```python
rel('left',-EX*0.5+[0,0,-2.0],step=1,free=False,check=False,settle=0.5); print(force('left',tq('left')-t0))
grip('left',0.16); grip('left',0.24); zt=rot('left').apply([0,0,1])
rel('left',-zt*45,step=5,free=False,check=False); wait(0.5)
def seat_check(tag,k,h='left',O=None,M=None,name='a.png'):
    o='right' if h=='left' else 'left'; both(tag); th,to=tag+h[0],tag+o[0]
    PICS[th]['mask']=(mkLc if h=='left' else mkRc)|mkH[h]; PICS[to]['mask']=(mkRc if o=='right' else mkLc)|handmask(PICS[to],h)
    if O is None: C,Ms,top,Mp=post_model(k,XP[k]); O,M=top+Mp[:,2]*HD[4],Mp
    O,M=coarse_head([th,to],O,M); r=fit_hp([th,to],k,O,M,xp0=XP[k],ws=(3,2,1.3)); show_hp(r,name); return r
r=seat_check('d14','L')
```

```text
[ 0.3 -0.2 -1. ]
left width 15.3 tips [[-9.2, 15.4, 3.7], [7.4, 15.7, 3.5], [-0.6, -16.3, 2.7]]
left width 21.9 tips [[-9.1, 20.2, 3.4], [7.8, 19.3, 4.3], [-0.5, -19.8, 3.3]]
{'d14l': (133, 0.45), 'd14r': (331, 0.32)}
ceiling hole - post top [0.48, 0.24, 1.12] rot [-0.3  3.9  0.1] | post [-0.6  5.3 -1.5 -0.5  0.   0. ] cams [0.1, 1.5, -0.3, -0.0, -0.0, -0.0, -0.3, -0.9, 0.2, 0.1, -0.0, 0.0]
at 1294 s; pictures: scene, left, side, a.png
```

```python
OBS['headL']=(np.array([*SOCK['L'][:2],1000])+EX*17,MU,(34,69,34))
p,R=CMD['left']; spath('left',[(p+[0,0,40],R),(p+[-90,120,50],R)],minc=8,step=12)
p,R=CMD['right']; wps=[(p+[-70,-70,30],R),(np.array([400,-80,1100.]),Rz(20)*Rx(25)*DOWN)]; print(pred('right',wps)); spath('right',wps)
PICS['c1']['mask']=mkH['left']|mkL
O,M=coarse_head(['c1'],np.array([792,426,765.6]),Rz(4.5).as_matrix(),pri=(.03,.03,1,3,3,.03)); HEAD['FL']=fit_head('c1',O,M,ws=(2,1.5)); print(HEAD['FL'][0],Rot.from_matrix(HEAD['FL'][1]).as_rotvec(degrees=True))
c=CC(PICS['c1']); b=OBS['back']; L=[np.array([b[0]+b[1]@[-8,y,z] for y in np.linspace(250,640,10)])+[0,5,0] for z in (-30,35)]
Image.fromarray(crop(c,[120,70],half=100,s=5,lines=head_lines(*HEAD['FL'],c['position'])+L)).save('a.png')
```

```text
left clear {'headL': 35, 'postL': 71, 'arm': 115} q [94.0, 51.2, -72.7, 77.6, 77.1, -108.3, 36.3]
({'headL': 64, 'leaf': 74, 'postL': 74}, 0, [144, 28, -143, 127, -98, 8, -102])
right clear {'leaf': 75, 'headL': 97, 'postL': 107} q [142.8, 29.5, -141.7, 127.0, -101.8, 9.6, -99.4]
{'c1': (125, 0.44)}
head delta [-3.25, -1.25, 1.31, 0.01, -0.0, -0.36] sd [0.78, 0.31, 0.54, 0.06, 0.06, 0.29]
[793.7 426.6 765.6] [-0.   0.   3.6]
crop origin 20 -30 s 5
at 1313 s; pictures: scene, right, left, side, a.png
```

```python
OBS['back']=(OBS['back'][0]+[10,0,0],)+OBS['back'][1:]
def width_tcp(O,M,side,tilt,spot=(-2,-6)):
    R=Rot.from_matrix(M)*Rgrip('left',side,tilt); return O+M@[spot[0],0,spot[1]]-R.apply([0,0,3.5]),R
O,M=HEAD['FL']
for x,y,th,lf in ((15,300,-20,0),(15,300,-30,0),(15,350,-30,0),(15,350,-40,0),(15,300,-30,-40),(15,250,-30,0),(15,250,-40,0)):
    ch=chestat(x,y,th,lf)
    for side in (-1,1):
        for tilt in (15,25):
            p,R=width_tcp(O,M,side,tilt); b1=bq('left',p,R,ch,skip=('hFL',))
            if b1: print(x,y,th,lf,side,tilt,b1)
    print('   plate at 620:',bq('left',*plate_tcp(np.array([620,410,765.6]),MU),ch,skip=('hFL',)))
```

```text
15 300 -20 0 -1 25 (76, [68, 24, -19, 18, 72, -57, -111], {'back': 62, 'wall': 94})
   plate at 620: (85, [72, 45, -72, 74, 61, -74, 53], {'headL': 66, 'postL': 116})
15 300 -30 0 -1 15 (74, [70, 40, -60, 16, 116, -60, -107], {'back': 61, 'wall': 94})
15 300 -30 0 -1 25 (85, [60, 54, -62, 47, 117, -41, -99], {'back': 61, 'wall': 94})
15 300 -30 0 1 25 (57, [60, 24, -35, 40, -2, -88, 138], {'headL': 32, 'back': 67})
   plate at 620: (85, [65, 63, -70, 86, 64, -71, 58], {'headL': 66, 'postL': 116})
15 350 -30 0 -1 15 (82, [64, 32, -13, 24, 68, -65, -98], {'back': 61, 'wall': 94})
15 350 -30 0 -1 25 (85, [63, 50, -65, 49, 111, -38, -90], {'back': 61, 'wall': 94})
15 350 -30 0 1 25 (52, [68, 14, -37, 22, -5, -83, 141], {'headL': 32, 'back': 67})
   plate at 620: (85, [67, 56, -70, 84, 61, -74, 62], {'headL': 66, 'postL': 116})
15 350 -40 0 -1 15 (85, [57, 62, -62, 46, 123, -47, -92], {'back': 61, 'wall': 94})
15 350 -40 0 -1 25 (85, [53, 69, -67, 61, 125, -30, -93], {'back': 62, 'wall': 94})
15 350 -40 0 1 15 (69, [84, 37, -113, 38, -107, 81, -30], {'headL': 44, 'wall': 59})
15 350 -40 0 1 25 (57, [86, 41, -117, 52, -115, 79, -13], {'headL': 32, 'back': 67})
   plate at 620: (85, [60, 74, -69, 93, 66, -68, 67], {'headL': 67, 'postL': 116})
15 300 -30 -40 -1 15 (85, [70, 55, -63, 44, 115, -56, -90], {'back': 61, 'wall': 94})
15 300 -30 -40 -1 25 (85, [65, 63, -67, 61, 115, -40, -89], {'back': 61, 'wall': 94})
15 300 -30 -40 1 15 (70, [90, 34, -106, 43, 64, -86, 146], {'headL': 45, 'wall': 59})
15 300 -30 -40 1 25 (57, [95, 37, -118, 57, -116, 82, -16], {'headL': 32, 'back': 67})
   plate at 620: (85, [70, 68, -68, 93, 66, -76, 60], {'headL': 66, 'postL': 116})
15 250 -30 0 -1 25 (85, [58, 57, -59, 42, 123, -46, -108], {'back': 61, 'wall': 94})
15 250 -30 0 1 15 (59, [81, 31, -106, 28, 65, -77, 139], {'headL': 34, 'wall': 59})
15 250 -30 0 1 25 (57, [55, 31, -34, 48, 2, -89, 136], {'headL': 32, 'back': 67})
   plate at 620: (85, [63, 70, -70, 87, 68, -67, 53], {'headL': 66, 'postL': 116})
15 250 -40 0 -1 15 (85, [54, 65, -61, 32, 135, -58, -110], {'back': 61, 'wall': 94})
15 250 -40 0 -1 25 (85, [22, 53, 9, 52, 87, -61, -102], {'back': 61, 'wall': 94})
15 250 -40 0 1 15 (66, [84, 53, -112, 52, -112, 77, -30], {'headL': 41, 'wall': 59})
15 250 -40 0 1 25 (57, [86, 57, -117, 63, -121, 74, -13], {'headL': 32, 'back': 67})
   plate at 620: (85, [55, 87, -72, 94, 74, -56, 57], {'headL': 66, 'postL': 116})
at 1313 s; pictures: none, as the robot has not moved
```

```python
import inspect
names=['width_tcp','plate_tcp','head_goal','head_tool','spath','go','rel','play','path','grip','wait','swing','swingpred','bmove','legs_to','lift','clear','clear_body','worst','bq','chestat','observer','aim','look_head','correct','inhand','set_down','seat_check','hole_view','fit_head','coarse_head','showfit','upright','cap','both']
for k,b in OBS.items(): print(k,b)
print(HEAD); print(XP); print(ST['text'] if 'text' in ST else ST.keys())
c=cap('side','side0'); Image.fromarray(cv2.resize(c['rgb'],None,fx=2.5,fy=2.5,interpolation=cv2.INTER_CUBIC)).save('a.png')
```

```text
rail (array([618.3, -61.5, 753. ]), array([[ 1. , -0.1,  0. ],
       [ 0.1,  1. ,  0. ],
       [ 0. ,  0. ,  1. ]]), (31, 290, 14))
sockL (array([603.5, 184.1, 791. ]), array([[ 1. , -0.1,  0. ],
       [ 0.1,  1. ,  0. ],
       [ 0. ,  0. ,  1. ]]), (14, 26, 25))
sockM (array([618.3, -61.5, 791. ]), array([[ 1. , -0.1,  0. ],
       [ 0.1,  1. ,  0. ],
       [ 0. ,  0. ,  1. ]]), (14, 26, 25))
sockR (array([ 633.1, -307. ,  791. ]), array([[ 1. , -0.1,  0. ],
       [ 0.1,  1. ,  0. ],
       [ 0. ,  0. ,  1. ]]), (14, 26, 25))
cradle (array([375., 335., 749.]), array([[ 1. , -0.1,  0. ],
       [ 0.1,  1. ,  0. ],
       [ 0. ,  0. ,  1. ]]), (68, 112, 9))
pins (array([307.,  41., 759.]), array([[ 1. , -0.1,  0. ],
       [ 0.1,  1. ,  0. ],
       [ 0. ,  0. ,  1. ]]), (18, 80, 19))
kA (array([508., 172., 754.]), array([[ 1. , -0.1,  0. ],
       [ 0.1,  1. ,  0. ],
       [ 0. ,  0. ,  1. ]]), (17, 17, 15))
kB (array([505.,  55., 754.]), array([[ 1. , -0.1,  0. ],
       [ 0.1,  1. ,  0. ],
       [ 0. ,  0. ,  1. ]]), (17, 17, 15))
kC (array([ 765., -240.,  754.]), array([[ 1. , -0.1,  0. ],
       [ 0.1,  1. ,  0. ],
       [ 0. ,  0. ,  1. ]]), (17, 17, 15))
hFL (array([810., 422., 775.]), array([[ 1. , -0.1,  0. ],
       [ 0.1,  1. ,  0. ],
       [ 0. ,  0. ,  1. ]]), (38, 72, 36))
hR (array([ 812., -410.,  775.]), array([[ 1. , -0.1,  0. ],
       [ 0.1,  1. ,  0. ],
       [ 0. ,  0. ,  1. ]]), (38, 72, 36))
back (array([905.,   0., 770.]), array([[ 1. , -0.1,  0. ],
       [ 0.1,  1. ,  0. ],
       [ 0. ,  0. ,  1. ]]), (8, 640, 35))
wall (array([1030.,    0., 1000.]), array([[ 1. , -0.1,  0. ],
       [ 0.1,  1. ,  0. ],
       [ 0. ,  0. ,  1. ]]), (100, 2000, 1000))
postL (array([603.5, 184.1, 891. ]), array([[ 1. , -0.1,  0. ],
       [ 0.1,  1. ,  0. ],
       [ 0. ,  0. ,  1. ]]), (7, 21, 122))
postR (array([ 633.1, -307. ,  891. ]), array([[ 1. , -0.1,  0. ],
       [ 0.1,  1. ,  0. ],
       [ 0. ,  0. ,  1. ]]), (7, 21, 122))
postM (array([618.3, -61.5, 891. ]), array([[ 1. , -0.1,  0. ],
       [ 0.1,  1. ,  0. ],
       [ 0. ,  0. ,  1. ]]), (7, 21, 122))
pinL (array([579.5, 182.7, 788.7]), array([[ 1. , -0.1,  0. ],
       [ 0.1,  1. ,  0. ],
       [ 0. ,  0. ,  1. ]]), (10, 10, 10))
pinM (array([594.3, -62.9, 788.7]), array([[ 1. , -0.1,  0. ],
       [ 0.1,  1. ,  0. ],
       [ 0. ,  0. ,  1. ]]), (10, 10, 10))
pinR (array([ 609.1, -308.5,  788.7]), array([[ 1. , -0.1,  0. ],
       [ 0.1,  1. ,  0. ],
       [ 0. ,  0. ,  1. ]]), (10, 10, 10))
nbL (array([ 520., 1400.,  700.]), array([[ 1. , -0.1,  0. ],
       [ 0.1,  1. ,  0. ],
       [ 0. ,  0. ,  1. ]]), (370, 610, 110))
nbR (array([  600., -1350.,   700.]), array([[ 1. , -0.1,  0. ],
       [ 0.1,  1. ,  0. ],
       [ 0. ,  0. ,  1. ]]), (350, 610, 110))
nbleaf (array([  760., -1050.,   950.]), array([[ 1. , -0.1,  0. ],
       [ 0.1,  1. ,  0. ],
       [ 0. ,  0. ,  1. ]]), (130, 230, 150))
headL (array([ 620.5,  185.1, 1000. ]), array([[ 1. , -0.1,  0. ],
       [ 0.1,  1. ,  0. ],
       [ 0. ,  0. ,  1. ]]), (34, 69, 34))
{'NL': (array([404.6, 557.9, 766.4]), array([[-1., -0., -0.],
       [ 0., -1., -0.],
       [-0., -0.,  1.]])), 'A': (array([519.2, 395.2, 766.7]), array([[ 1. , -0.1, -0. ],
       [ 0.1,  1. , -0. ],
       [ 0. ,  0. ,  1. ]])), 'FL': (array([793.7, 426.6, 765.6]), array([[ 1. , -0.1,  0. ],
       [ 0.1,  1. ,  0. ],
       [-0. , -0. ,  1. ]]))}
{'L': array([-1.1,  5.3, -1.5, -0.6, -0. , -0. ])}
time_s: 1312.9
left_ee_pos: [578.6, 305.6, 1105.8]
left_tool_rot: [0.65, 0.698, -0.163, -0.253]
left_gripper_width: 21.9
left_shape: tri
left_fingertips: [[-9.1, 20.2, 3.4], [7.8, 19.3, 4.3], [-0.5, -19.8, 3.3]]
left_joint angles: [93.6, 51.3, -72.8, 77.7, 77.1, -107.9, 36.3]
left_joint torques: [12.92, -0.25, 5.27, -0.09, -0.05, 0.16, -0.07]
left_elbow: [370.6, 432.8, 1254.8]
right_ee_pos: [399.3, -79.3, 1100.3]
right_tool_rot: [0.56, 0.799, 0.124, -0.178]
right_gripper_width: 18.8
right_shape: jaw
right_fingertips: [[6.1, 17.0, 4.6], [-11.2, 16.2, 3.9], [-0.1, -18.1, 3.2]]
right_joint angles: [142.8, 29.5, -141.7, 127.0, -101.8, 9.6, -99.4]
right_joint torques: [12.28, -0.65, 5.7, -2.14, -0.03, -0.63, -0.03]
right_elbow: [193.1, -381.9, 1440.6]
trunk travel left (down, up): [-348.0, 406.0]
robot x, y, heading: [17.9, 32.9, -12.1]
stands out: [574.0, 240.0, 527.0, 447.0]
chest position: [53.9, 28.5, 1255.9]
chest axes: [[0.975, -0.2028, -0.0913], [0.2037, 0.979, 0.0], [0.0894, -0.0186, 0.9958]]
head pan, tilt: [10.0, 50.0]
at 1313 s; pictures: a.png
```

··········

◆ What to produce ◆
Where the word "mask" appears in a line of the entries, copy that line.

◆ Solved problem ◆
    PICS[th]['mask']=(mkLc if h=='left' else mkRc)|mkH[h]; PICS[to]['mask']=(mkRc if o=='right' else mkLc)|handmask(PICS[to],h)
PICS['c1']['mask']=mkH['left']|mkL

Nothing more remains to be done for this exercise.